Calcutta: Mouma Das believes she is better prepared for her adventures at the Athens Olympic Games than many of her predecessors for other Games. The main reason for this, she said on Tuesday, were her many recent international experiences that made her confident of being able to give a fight.

It was a good point that the 20-year-old talked about. Poulami Ghatak went to the Sydney Games with a fine performance back home, but slipped rather badly in Australia. “That was because she did not have the benefit of enough international exposure immediately before the Games, said Mouma, a good friend of Poulami, the Commonwealth topper.

“I have been through three international meets lately — the world championship in Qatar (where we finished with gold in the second division), the SAF Games (where we got three golds), and the pre-Olympic meet (from where I qualified),” said Mouma.

The Class X Purba Kolkata Vidyalaya student will be missing her exams, but she is onto bigger things already. The main reason for her confidence has been the training under foreign coaches “especially Chinese coach Yin Wie.” “Not only did he do video analysis of our games and our strong and weak points, we were taught to analyse our own game,” said Mouma. “We were, for the first time, asked to keep a diary of our activity and our development. We were asked to think about our game when not in play, and we were also asked to read books.”

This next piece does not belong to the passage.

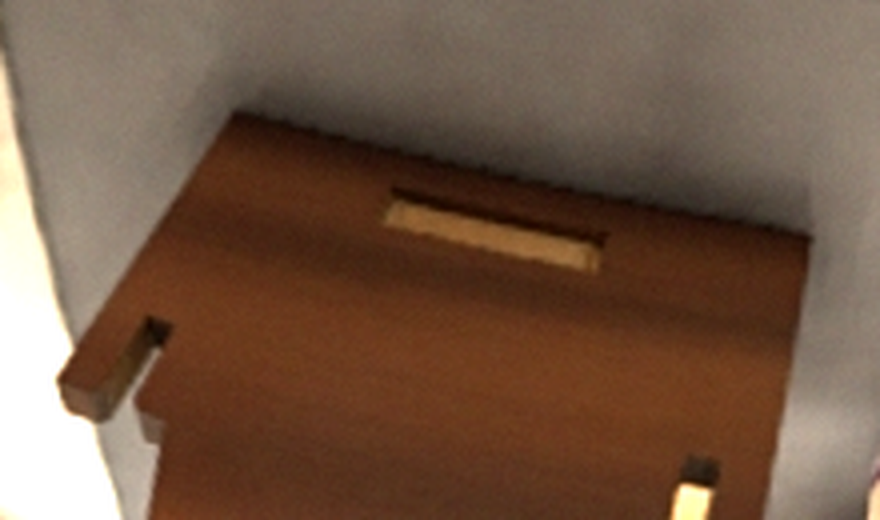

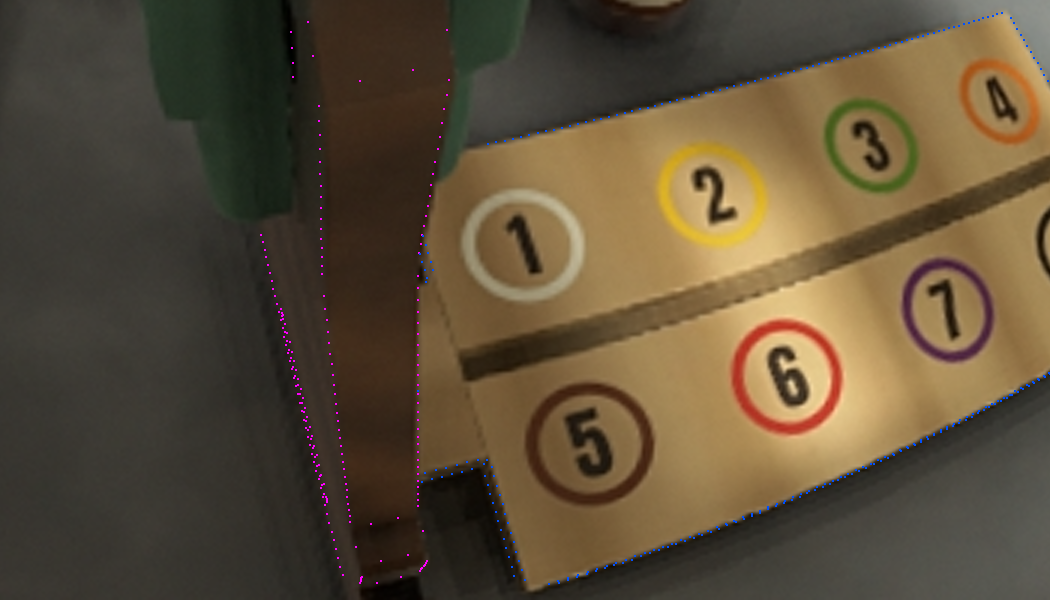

Mouma does not feel that Indian girls are in any way inferior to any of their Chinese or Korean counterparts. “I believe, and so does our coach, that physically we have made up the difference. I, for instance, need to improve on my service receiving and my forehand. I am working on this.”

Before leaving for Athens (on August 7), she will be under the training, for a while of national coach Kamlesh Mehta. “I will try and polish a few things there, in Delhi,” she said.

The basic fear that Mouma will have to overcome, though, is the big stage of the Olympic Games. “I have talked to Poulami about this, and I believe I have the determination to win. I think I can make it ahead of the group games and into the knockout stage, at least, if not a medal, a hope that I keep with me,” said Mouma, now ranked 165th in the world. “Much more will be clear when I get the final draw and know who I am playing.”

The new Asian junior champion Soumyajit Sarkar, who was also around at the Calcutta Sports Journalists’ Club press meet, talked on somewhat similar lines. He, too, does not believe Indians are any more in the red physically. The basics are okay, we need to prepare mentally, and we need to overcome our fears,” he said. “In the final, against my Korean opponent, I was trailing twice, but came back to win, simply because I believed I could beat him, and because I wanted to. I also did not let myself think I was playing a Korean. That helped.”

Sarkar felt much progress has been made by Indian paddlers in the last few years and results on the international stage say a lot on this. TTFI vice-president Prabir Mitra said the federation’s target was a world top-ten position for the country by 2010. “The results are coming through,” he said.